Novel therapies: activation of biogenesis

Activation of mitochondrial biogenesis

PGC1α-dependent mitochondriogenic pathway and its pharmacological modulation

Stimulation of mitochondrial oxidative-phosphorylation-related transcriptional pathways can be obtained by activating Pgc1α related transcriptional pathways. Pgc1α can be activated either by phosphorylation by AMP-kinase (AMPK) or deacetylation by Sirtuin1 (Sirt1). Sirt1 is a NAD+ dependent nuclear deacetylase, and NAD+ precursors, such as Nicotinamide or Nicotinamide Riboside, are effective Sirt1 activators.

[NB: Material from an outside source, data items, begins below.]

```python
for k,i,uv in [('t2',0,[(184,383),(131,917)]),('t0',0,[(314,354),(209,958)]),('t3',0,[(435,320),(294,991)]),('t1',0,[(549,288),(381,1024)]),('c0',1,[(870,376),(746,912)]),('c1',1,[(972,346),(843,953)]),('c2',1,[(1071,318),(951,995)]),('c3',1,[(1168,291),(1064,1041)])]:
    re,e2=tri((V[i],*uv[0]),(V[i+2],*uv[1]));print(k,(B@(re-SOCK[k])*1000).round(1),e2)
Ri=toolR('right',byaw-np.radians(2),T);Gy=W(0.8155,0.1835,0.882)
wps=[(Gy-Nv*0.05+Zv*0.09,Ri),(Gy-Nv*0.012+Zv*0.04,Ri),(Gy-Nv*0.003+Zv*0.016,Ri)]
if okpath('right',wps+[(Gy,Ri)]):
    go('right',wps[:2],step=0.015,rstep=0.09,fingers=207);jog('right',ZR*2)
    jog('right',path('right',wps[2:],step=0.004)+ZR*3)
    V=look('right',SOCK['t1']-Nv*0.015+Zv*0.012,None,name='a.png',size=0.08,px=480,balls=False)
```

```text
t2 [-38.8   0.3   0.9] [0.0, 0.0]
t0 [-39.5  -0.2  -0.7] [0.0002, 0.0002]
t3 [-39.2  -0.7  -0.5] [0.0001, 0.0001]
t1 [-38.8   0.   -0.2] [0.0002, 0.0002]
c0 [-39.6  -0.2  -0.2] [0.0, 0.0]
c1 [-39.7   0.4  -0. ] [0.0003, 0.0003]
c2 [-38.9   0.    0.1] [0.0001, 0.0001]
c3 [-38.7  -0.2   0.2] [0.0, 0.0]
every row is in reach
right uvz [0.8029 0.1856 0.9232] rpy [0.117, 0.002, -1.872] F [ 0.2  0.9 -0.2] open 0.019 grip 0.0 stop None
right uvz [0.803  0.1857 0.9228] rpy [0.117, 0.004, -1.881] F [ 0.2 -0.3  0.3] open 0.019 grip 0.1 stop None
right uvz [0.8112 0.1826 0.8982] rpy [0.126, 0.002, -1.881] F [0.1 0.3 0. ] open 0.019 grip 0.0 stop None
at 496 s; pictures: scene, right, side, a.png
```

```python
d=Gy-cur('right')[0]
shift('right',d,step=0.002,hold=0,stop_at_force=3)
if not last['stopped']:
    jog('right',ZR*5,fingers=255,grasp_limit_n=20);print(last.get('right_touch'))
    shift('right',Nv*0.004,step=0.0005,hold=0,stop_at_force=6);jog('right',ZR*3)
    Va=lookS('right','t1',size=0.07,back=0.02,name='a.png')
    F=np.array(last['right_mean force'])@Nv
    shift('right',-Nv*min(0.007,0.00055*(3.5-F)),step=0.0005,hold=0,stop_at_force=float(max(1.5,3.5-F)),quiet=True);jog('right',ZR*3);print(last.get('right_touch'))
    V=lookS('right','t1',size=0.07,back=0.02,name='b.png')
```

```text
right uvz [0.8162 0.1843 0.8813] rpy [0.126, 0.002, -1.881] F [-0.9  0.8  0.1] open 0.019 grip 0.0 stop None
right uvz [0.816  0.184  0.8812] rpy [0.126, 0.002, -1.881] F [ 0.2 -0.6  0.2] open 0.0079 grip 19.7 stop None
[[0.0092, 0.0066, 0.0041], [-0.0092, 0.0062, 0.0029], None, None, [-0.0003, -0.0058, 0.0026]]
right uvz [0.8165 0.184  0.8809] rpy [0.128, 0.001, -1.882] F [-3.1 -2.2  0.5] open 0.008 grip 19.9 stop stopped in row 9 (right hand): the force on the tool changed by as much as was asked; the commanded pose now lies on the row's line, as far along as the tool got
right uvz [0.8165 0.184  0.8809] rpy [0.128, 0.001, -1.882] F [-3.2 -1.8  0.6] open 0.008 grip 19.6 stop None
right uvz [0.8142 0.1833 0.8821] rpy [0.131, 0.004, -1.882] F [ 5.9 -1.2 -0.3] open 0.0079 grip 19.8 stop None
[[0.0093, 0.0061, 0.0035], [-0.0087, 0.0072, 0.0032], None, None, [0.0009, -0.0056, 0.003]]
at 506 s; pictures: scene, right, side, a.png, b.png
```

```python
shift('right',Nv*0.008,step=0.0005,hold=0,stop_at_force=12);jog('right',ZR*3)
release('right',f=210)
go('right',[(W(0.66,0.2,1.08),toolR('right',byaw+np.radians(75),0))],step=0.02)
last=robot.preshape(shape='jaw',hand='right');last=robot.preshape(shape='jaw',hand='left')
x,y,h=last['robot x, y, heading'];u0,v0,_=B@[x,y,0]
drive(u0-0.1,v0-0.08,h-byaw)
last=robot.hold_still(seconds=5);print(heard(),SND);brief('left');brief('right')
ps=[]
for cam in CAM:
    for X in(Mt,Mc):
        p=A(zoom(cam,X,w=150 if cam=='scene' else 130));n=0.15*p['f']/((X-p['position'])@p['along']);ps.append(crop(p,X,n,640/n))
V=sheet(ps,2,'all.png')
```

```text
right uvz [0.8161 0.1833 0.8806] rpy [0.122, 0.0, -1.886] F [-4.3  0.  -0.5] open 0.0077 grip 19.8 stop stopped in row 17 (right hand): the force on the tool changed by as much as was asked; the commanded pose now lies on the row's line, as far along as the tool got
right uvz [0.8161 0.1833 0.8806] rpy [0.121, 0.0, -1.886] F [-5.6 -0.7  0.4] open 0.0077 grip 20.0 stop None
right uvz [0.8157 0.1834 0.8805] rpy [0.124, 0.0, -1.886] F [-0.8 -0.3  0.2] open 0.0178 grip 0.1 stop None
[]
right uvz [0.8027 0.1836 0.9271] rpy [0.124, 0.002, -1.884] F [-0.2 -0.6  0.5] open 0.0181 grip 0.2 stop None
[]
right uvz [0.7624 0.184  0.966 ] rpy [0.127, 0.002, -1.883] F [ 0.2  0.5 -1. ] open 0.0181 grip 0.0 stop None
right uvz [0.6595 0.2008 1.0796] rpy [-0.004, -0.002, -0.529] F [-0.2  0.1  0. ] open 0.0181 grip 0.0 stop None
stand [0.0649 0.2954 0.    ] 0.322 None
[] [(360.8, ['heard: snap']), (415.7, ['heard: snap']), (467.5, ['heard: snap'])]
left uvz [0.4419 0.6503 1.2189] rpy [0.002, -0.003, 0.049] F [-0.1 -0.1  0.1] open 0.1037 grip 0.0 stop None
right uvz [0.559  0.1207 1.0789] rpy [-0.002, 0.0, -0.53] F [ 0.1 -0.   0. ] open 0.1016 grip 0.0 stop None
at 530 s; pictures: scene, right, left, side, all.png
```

Pharmacological inhibition of Parp1, the principal NAD+ consumer in cells, or administration of nicotinamide riboside, NR, a natural NAD+ precursor, activates Pgc1α through a Sirt1-dependent mechanism, boosts the transcription of mitochondrial genes, and increases the activity of the respiratory chain, leading to a significant improvement, up to norm, of the endurance motor performance of a mouse model of mitochondrial myopathy associated with defective cytochrome-c oxidase.

Effects of NAD+ modulation on the skeletal muscle of a mouse model of mitochondrial myopathy

Both Nicotinamide Riboside and Parp inhibitors increase NAD+ concentration in skeletal muscle, thus boosting Sirt1 activity. Sirt1 activation results in the deacetylation of Pgc1α and activation of mitochondrial biogenesis, which partially corrects the COX defect.